New Zealand cricketer

Matthew Henderson (2 August 1895 – 17 June 1970) was a New Zealand cricketer who played for Wellington from 1922 to 1932 and played in New Zealand's first-ever Test match in January 1930.

==Cricket career==
Henderson was a left-arm fast-medium bowler and tail-end batsman who made his first-class debut for Wellington in 1921–22, taking 5 for 66 against Auckland in his second match. In the 1926–27 season he took 12 wickets in two matches at an average of 17.75, including 6 for 70 against Auckland.

Henderson toured England with the 1927 team under Tom Lowry. No Tests were played on this tour. Henderson took 33 first-class wickets at 24.21, including 5 for 27 against the Civil Service and 5 for 76 against Leicestershire, but his bowling, according to Wisden, lacked direction.

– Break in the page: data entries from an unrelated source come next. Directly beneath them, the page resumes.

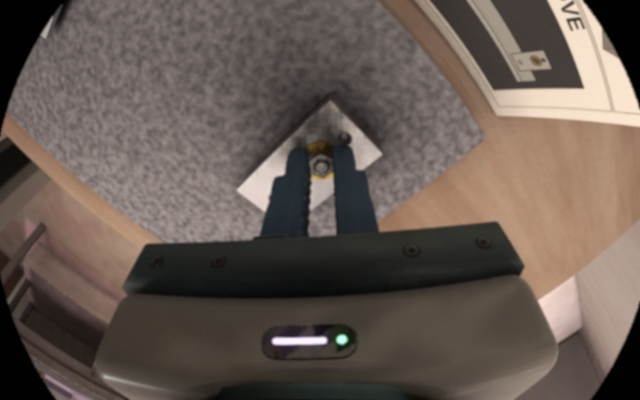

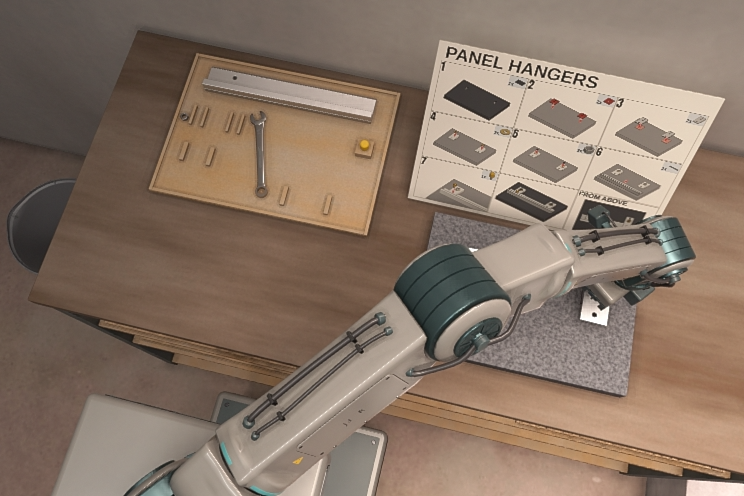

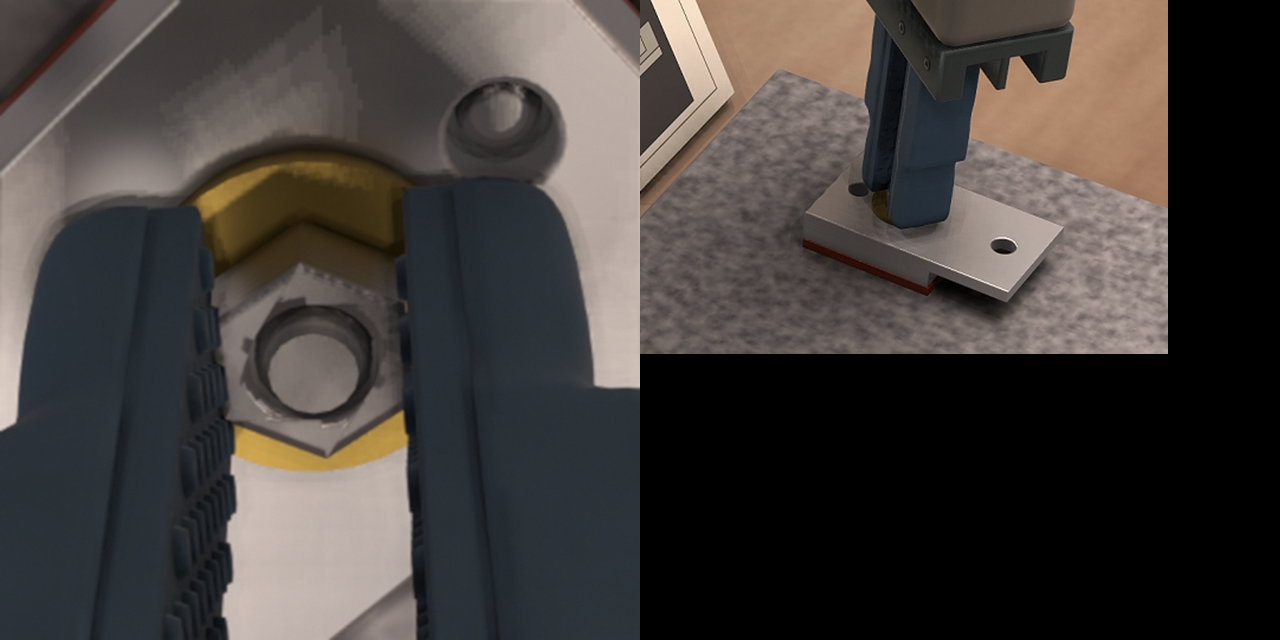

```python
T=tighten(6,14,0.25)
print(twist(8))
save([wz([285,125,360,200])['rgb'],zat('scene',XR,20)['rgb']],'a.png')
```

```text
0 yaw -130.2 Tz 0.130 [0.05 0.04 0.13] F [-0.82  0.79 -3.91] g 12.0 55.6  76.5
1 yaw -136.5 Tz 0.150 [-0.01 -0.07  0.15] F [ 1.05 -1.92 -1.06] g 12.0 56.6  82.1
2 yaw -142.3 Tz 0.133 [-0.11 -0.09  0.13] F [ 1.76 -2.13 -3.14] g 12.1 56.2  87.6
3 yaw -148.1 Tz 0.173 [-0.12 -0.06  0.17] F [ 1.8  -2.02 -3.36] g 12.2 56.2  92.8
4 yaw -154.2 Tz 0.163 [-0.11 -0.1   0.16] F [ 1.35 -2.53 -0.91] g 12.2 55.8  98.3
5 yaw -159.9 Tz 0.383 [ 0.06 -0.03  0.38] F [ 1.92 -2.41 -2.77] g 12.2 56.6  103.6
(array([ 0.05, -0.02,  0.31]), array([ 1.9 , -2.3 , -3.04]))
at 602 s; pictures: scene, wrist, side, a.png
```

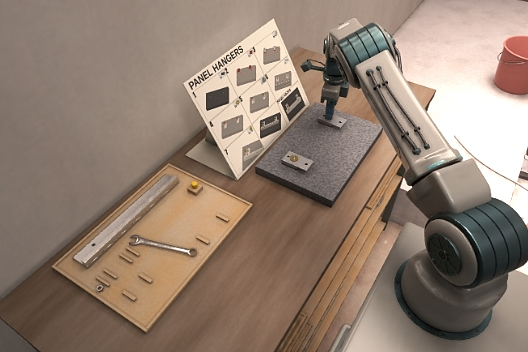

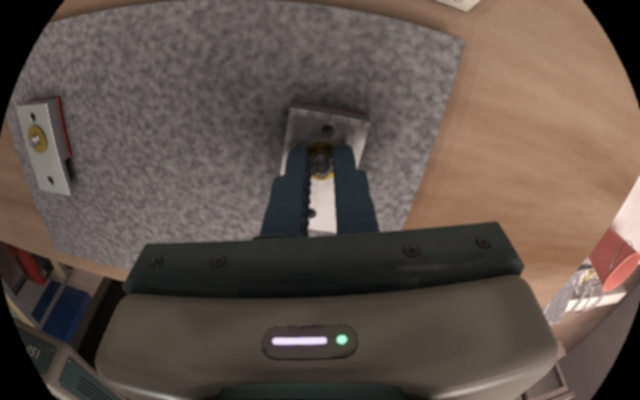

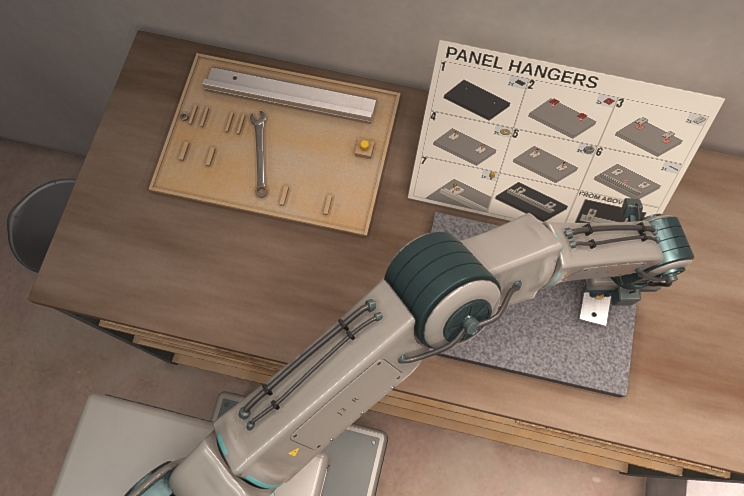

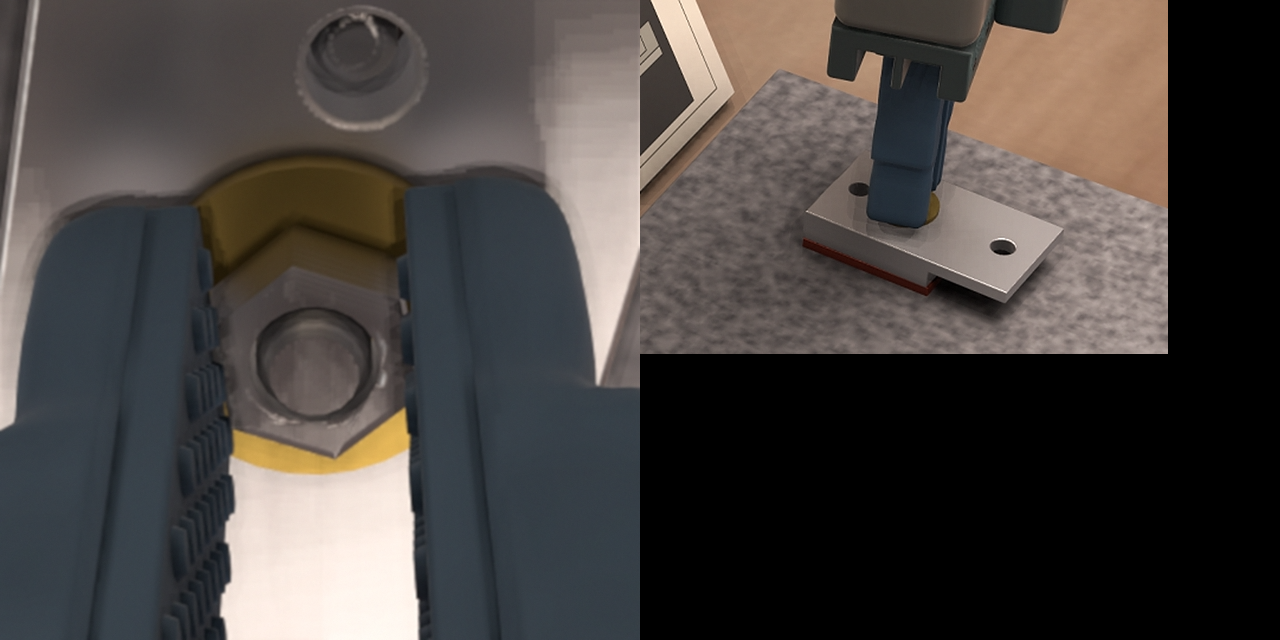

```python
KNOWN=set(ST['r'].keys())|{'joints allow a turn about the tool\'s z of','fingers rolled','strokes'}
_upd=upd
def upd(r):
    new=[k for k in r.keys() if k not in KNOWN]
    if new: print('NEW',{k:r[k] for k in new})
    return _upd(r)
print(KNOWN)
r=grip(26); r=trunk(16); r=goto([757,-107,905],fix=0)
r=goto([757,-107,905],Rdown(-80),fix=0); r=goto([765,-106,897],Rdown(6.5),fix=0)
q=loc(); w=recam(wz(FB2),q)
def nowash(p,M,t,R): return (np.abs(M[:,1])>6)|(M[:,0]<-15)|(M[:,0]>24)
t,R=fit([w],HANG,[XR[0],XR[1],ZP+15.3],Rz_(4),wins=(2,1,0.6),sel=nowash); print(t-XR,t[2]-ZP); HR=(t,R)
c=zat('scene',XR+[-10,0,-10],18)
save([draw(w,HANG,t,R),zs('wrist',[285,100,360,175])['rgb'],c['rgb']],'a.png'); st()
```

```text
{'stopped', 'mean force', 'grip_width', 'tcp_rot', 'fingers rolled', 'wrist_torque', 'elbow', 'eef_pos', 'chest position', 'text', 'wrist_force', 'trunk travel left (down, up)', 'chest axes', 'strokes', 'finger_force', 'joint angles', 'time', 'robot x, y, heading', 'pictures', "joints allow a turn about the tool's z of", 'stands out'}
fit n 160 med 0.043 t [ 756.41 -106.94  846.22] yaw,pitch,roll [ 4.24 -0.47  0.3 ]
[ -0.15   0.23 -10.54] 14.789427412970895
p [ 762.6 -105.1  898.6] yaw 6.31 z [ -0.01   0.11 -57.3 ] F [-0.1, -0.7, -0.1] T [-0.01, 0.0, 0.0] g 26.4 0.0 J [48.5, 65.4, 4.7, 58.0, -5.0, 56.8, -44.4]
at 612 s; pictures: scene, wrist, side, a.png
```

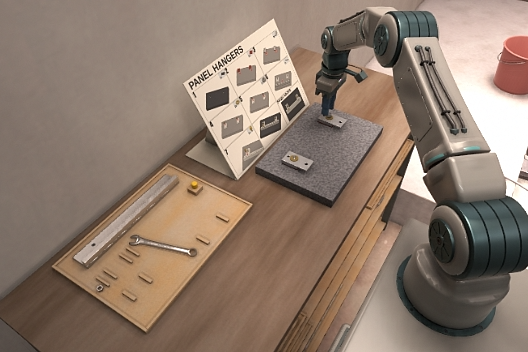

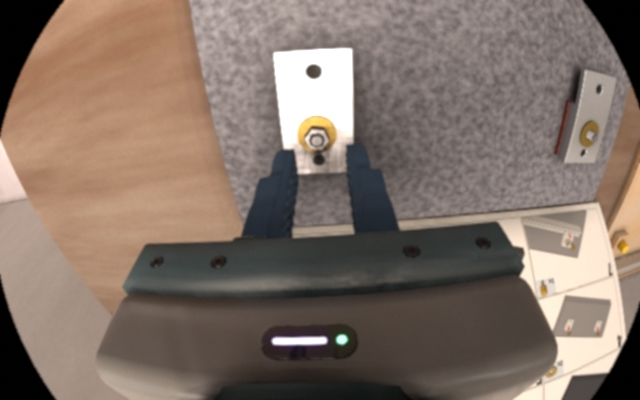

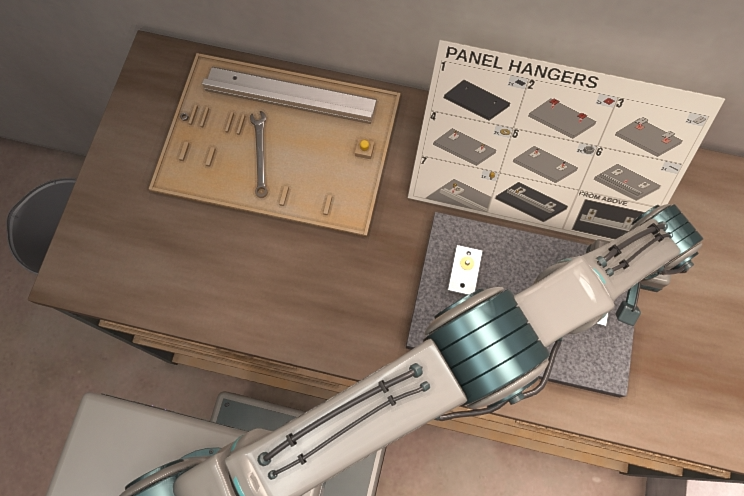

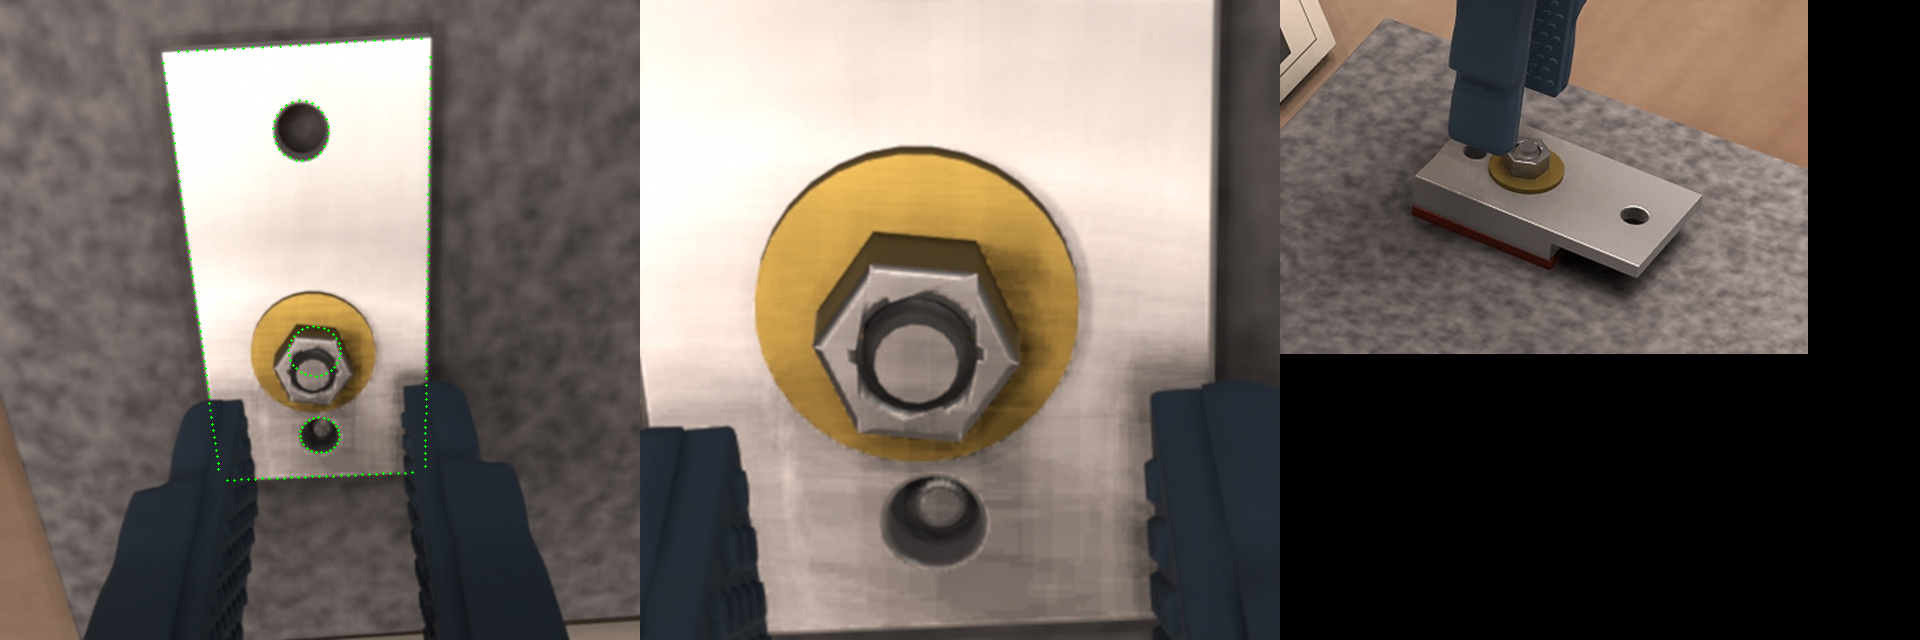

Henderson's only Test appearance was the first Test ever played by New Zealand, against the England team led by Harold Gilligan at Christchurch in January 1930, when he was 34. He dismissed Eddie Dawson with his first delivery and later took the wicket of K. S. Duleepsinhji, the top scorer. But New Zealand lost in two days and he was replaced for the Second Test by his Wellington team-mate, the all-rounder Eddie McLeod.

Henderson never played Test cricket again, and dropped out of first-class cricket in 1932 after three more games for Wellington. In a long career in Wellington club cricket he took 333 wickets at 21.90.

Henderson died on 17 June 1970, in Lower Hutt, Wellington, aged 74.